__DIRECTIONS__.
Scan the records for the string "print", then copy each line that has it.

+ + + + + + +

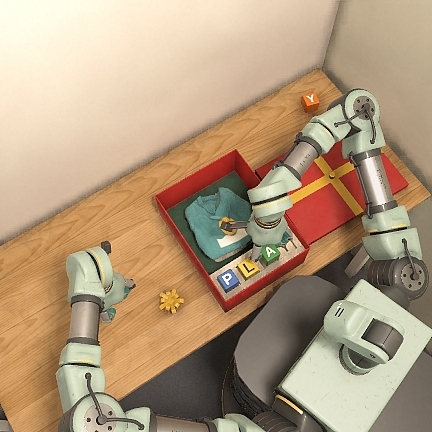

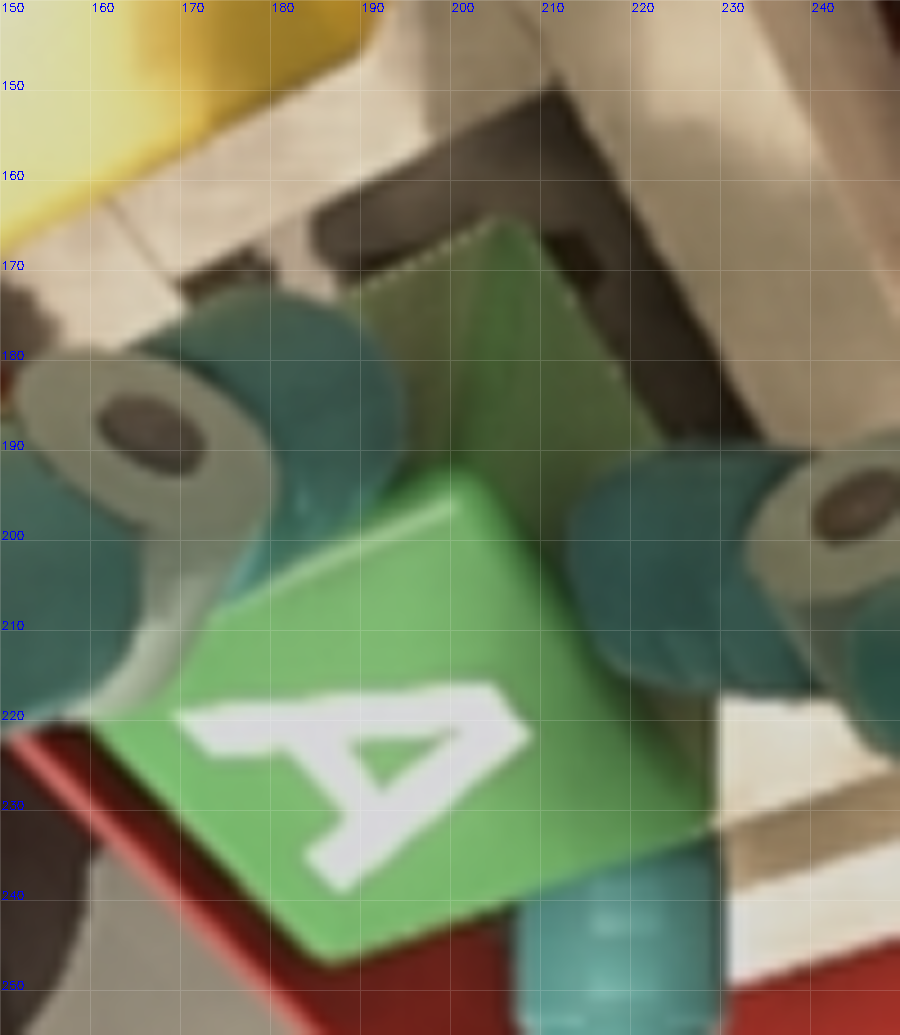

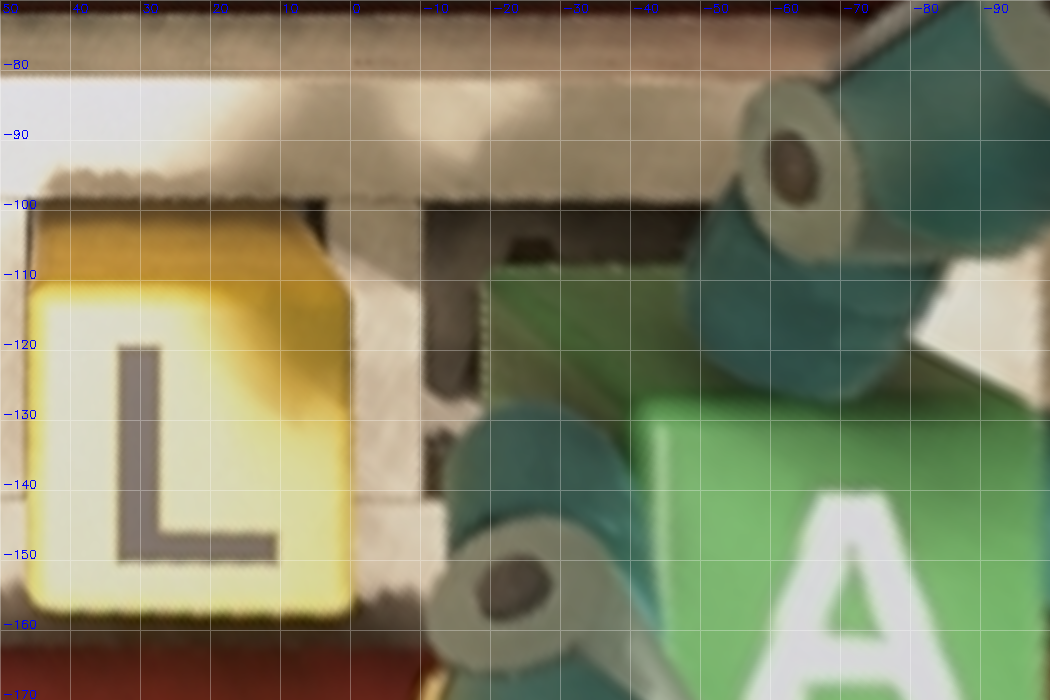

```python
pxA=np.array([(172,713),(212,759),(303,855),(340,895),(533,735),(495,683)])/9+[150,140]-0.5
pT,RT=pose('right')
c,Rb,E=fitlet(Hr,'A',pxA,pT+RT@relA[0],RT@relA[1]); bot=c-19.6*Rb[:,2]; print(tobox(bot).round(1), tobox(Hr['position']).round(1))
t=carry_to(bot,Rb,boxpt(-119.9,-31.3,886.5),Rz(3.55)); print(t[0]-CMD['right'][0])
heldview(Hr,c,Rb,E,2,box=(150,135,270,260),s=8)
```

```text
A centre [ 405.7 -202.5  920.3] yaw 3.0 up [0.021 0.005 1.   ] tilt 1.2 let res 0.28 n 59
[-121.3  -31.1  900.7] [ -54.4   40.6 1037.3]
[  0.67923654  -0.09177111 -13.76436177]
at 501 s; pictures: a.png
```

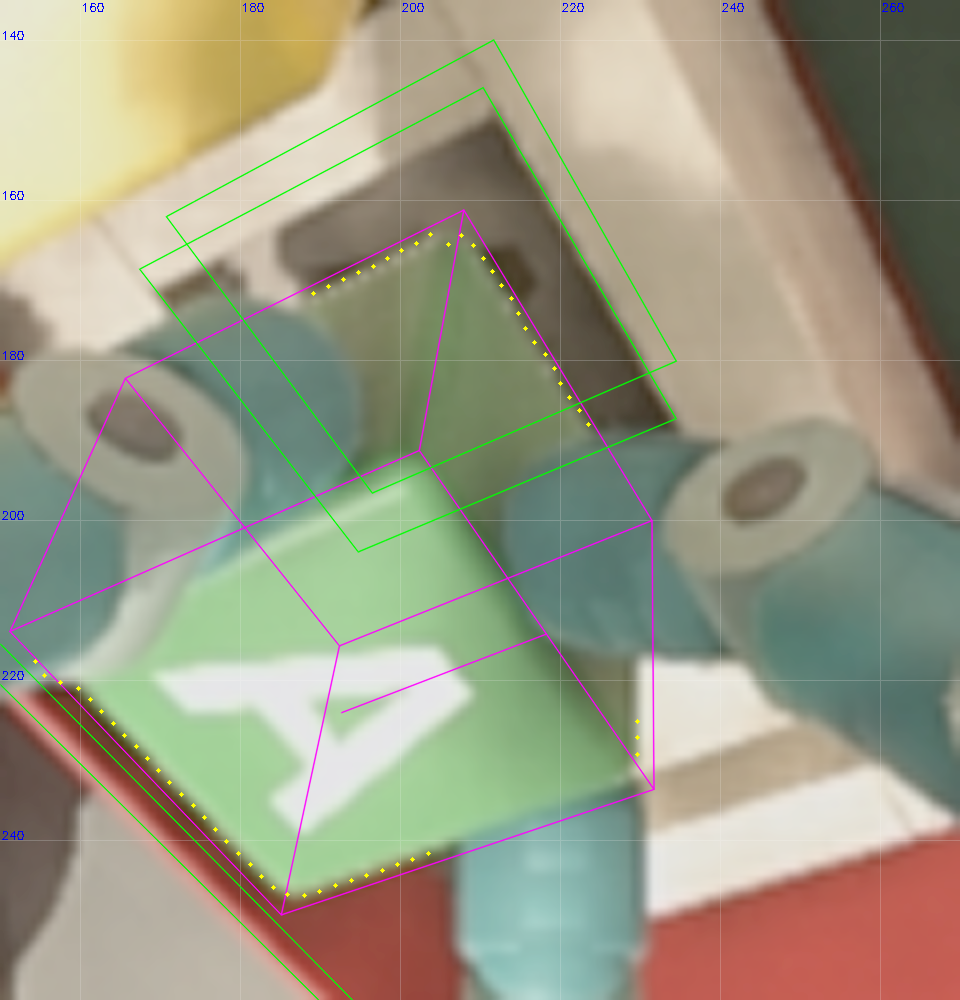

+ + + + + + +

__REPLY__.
c,Rb,E=fitlet(Hr,'A',pxA,pT+RT@relA[0],RT@relA[1]); bot=c-19.6*Rb[:,2]; print(tobox(bot).round(1), tobox(Hr['position']).round(1))
t=carry_to(bot,Rb,boxpt(-119.9,-31.3,886.5),Rz(3.55)); print(t[0]-CMD['right'][0])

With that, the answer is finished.